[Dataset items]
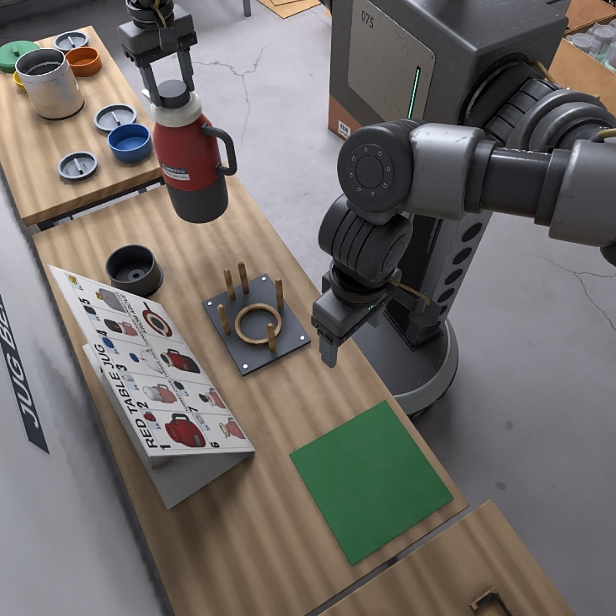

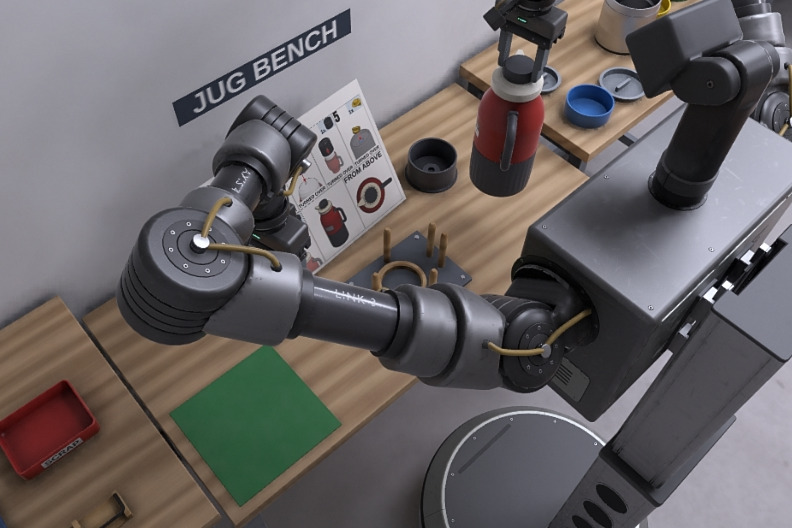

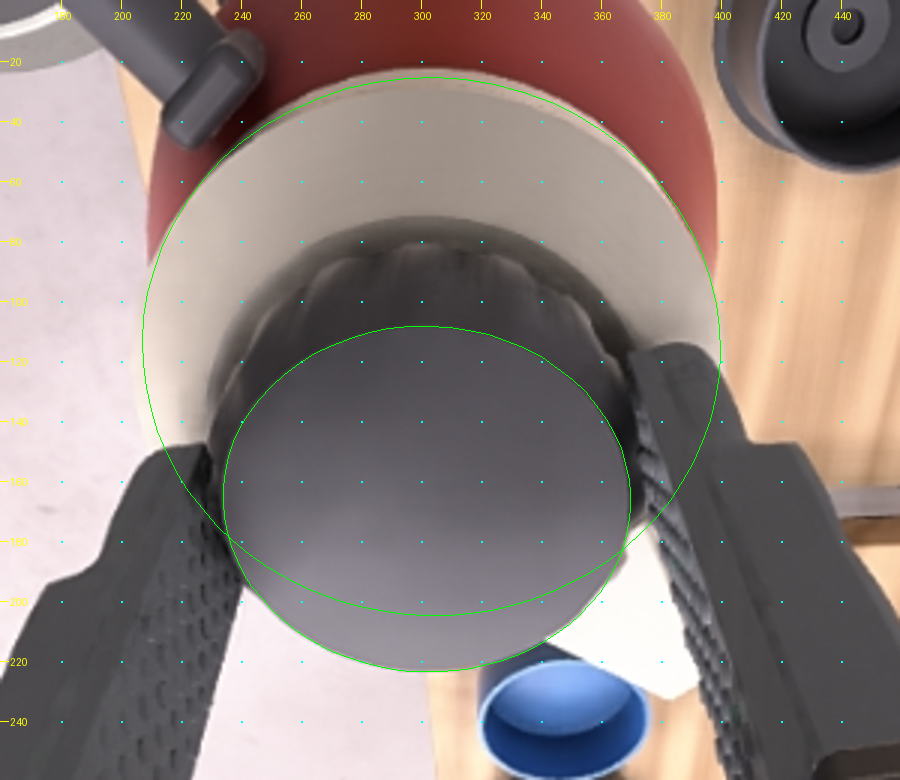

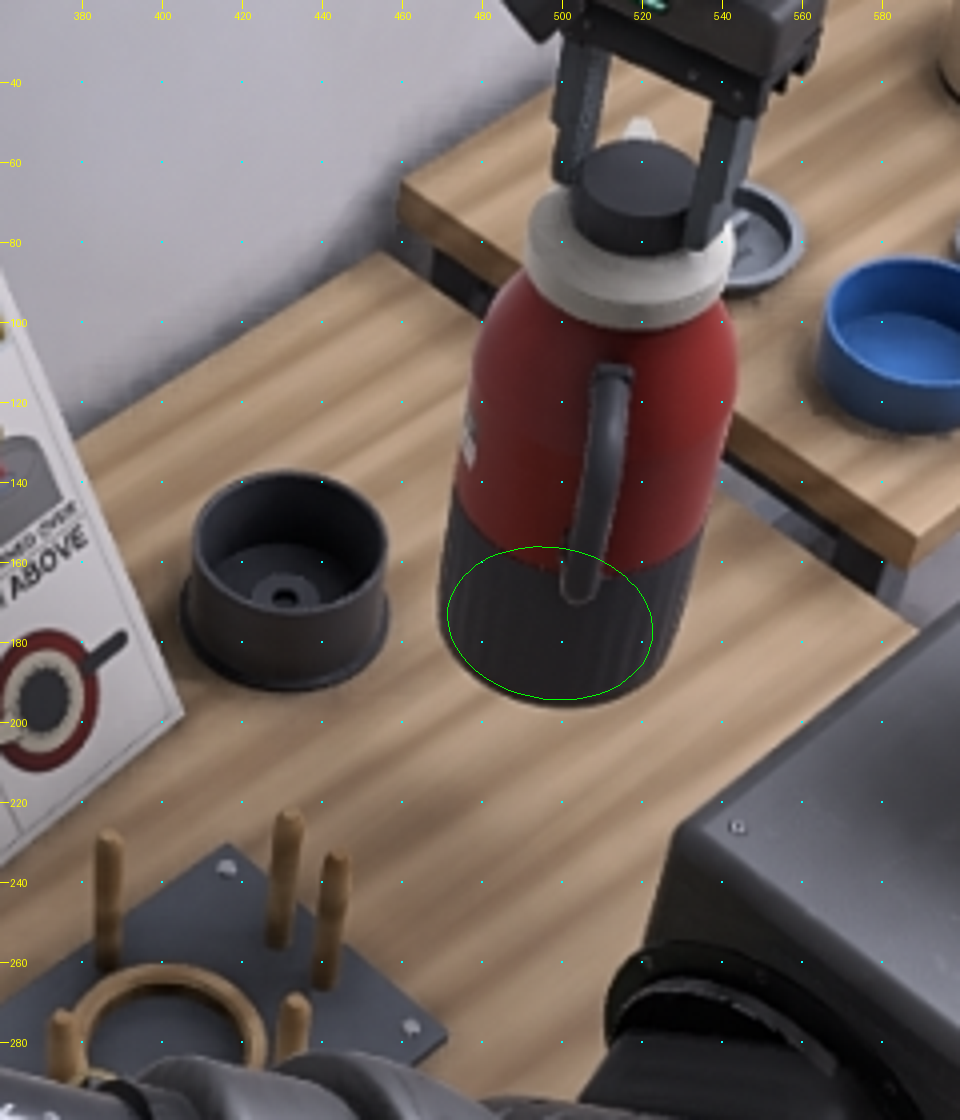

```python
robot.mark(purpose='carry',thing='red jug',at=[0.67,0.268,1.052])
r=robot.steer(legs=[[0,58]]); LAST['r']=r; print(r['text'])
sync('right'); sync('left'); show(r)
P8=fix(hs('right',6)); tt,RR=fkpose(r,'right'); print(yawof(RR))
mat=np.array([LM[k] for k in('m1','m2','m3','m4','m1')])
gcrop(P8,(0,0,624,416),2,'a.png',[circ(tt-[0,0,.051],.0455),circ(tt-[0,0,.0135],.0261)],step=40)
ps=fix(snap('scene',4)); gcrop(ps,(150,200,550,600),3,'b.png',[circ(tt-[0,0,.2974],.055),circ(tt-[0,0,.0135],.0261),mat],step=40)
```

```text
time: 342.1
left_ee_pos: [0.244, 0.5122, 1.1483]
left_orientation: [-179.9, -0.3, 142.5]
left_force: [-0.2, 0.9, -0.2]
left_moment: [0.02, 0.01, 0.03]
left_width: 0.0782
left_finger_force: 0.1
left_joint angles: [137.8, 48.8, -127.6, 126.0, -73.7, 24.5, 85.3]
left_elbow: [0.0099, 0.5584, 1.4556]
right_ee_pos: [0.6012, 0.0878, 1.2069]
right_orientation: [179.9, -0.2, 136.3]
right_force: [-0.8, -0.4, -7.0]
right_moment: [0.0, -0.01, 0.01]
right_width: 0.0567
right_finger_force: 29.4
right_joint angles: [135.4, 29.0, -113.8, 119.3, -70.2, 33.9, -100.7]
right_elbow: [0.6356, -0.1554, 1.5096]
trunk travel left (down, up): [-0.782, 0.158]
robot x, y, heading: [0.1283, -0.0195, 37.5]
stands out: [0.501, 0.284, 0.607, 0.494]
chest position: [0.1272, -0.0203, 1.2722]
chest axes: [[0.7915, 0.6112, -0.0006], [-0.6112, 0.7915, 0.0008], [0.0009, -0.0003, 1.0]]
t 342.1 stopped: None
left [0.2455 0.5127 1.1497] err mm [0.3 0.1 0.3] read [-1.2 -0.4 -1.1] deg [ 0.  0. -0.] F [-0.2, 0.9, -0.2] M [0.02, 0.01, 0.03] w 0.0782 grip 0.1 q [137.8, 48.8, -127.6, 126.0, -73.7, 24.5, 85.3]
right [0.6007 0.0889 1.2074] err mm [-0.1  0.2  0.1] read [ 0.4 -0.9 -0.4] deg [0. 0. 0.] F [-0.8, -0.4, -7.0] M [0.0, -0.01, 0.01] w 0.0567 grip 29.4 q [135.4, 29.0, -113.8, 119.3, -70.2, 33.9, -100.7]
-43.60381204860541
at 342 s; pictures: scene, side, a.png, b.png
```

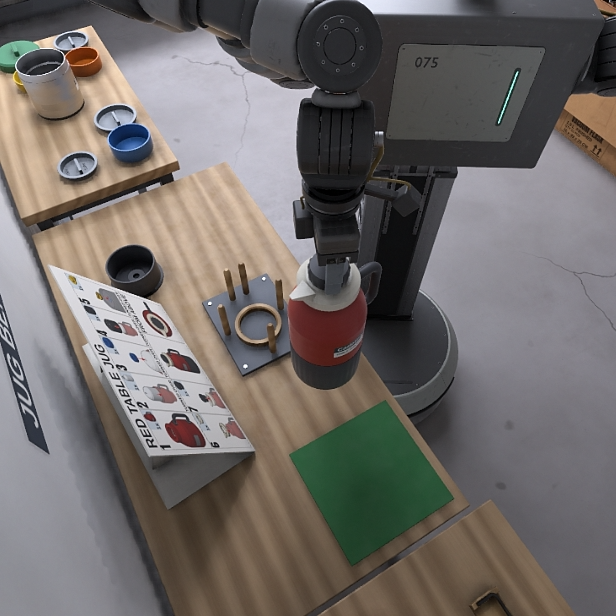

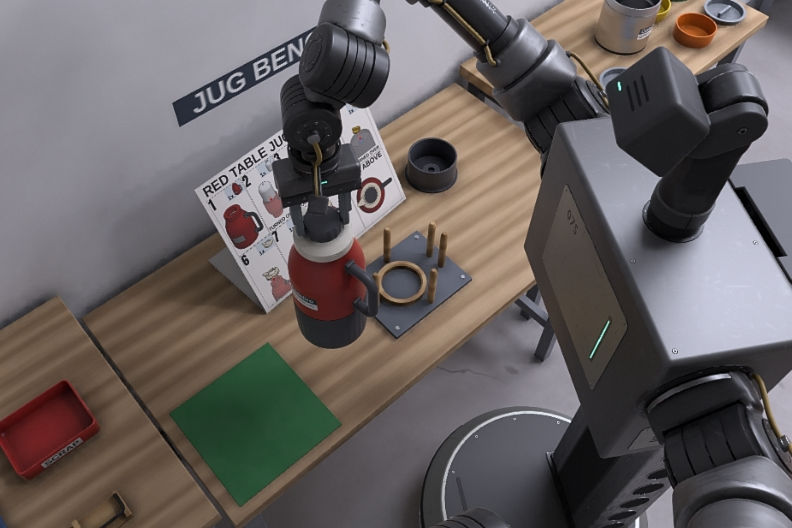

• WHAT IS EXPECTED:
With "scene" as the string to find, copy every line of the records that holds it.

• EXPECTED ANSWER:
ps=fix(snap('scene',4)); gcrop(ps,(150,200,550,600),3,'b.png',[circ(tt-[0,0,.2974],.055),circ(tt-[0,0,.0135],.0261),mat],step=40)
at 342 s; pictures: scene, side, a.png, b.png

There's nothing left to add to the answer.